Intercropping is considered to be an environmentally friendly cropping system that can improve crop yield as well as water and nutrient-use efficiency32,33. Crops have different needs, so it is especially important to combine them in the right way to obtain yield improvements. As far as we know, the melon-cowpea intercropping system has not been studied in depth, nor have intercropping patterns between these two crops. However, this combination could be an important choice for sustainable agriculture management, given that cowpea is a legume, which fixes atmospheric nitrogen and thus supplies it to companion plants like watermelon or melon that at the same time provide soil shading to conserve water moisture34.
The intercropping system assayed was found to increase melon yield and the number of melons produced compared to melon monocrops starting from the first year of experimentation. Moreover, the intercrops used 30% less fertilization than the monocrop. This increase in melon yield could be due to a higher nitrogen disposal from cowpea rhizosphere, which, it is should be higher in soils with low N fertilization addition35. This fact has previously been observed in other cowpea intercrop relationships, such as cowpea-maize36, cowpea-sorghum37 and cowpea-cassava38. The cropping patterns and N fertilization rates can alter soil conditions, which subsequently influence the abundance of functional N-cycling genes39. In our study, we also observed a decreasing trend in nitrification and denitrification processes in the three intercropped systems compared to the monocrops. This decrease in the intercropping systems could allow for sustainable nutrient use, diminishing nitrate losses due to leaching and N oxide emissions40.
In general, legume crops included in intercropping systems improve P availability and soil organic carbon41, mostly through root exudates, nodules, and the sloughing off of root cells and root turnover during the growing season42. Roots excrete larger amounts of protons and carboxylates (malonate, malate, and citrate), which would facilitate root-borne phosphatases to hydrolyze organic P43. This could be supported by a high abundance of phosphate-solubilizing bacteria like Pseudomonas, which are more abundant in intercropped soils, as observed previously by44, that correlated with available P, TN and melon yield. Moreover, the presence of several phosphate-solubilizing bacteria like Bacillus in both the monocrops and intercropping systems could also influence in this behavior, as has been observed by Chen et al. (2006)45 and Panhwar et al. (2014)46.
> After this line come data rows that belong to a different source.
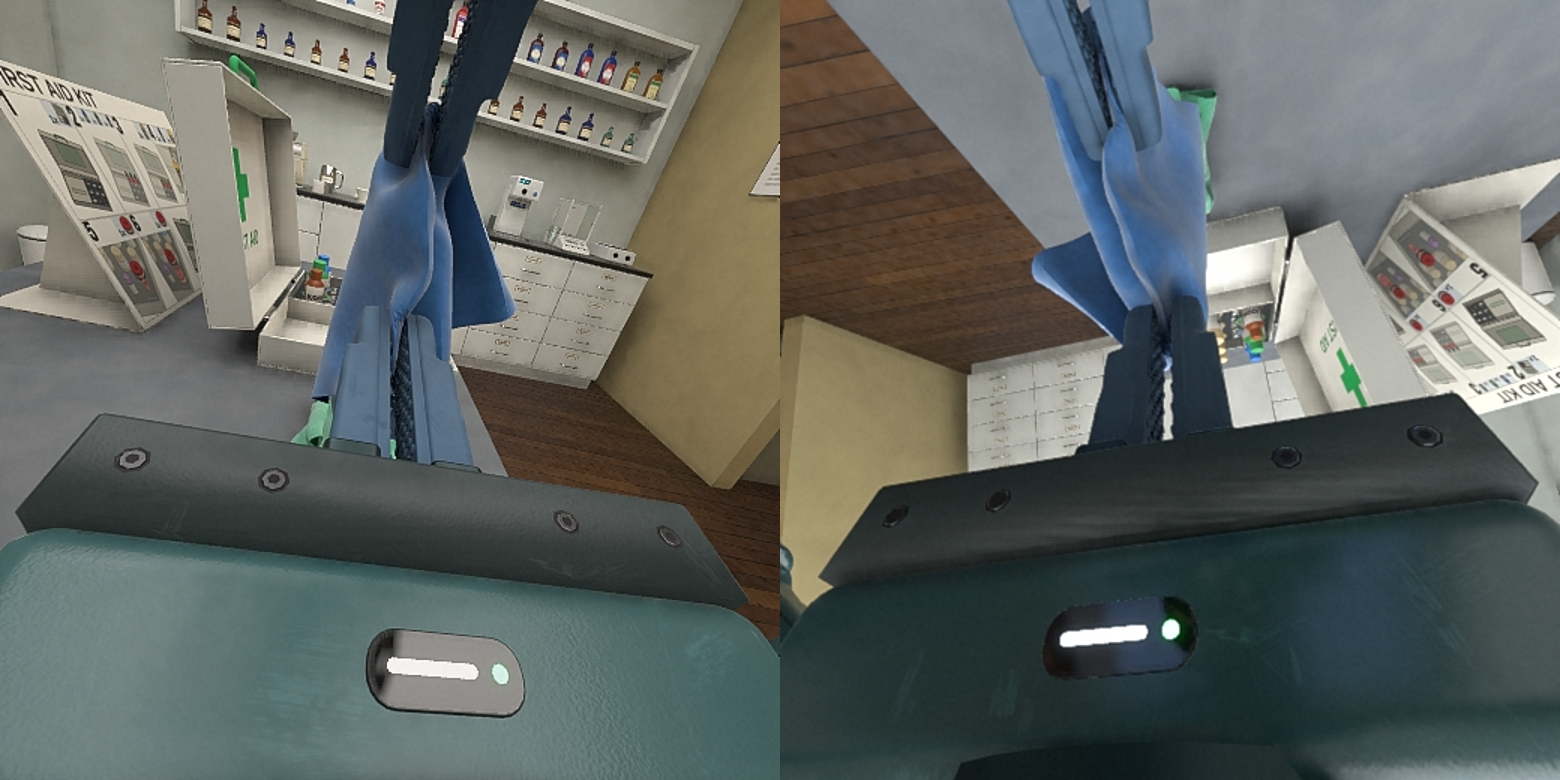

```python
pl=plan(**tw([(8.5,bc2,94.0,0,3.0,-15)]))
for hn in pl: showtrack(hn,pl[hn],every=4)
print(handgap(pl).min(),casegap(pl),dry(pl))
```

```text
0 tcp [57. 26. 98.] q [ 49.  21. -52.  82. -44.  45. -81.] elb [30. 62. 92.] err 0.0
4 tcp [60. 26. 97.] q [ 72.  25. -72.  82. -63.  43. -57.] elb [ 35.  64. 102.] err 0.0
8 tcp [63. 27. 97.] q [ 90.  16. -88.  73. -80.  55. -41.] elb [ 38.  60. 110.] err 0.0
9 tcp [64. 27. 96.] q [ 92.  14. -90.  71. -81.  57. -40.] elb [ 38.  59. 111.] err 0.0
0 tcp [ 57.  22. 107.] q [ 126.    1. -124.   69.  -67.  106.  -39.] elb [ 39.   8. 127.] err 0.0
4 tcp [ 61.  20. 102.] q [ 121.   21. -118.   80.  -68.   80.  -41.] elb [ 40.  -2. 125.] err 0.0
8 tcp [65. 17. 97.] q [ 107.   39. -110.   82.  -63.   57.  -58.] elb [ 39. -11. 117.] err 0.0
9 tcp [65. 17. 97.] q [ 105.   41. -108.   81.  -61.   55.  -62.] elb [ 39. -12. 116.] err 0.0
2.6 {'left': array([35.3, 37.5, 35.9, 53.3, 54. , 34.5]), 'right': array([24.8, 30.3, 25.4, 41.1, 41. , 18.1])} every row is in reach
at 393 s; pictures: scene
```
It is important to note that soil microbial community composition is significantly correlated with changes in soil chemical properties47,48. In this study, the TN, available Na and P content, as AmoA abundance and melon crop yield play important roles in changes in the microbial community structure. Our findings could indicate that nutrient changes subsequently affect the carbon- and nitrogen-use efficiency of bacteria. Generally, an increase in soil microbial diversity is beneficial to soil function and health, but no differences were detected through diversity or richness estimators, indicating that our hypothesis was not validated. Until now, there is no consensus about changes in alpha diversity caused by intercropping systems, since some researchers have reported that some intercropping systems can increase diversity 1,49, while others have reported no significant changes 50,51.
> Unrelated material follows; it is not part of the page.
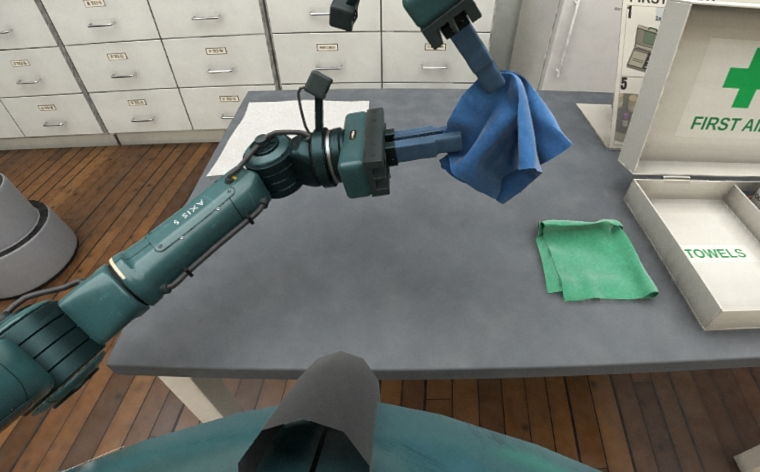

On the other hand, we found significant differences in the bacterial community structure between intercropping and monocrop systems, although not between the different intercropping patterns. These differences showed the influence of cowpea on the bacterial structure of the melon crop, suggesting that cowpea could play an important role in maintaining agricultural ecosystem stability and improving crop growth52. The dominant taxonomic groups identified in the soils assayed were Proteobacteria, Actinobacteria, Acidobacteria, Firmicutes, Gemmatimonadetes, Planctomycetes, Chloroflexi, Bacteroidetes and Nitrospirae, all depicted as common inhabitants of soil53. A higher relative abundance of Proteobacteria and Bacteriodetes and lower abundance of Actinobacteria in the intercropping systems than in the monocrop systems indicated that both plant species and planting patterns can change the abundance of dominant bacterial phyla50,54,55. Moreover, several plant beneficial microorganisms, identified as Pseudomonas, were higher in the intercropped soils, as were Bacillus, Streptomyces and Sphingomonas56,57.
LEfSe analysis indicated which microorganisms are significantly associated with the different cropping systems. The highest bacterial identified in the melon monocrop including Blastococcus, Geodermatophilus, Kineococcus, Actinoplanes, Kribella or Gemmatimonas. All of which have been reported as drought-resistant microorganisms 58,59. On the other hand, only five bacteria were associated with the intercropping system, which indicates that changes are occurring. Moreover, these changes do not depend too much on the specific intercropping pattern. The fact that these bacteria did not have a greater abundance than in the monocrops is likely due to the high resilience of bacterial community to changes60. These results indicate that one year of intercropping, which has been studied here, is not enough to result in a significant amount of associated microorganisms. It would be expected that repetitive intercropping in the same soils would increase a different microbial pattern.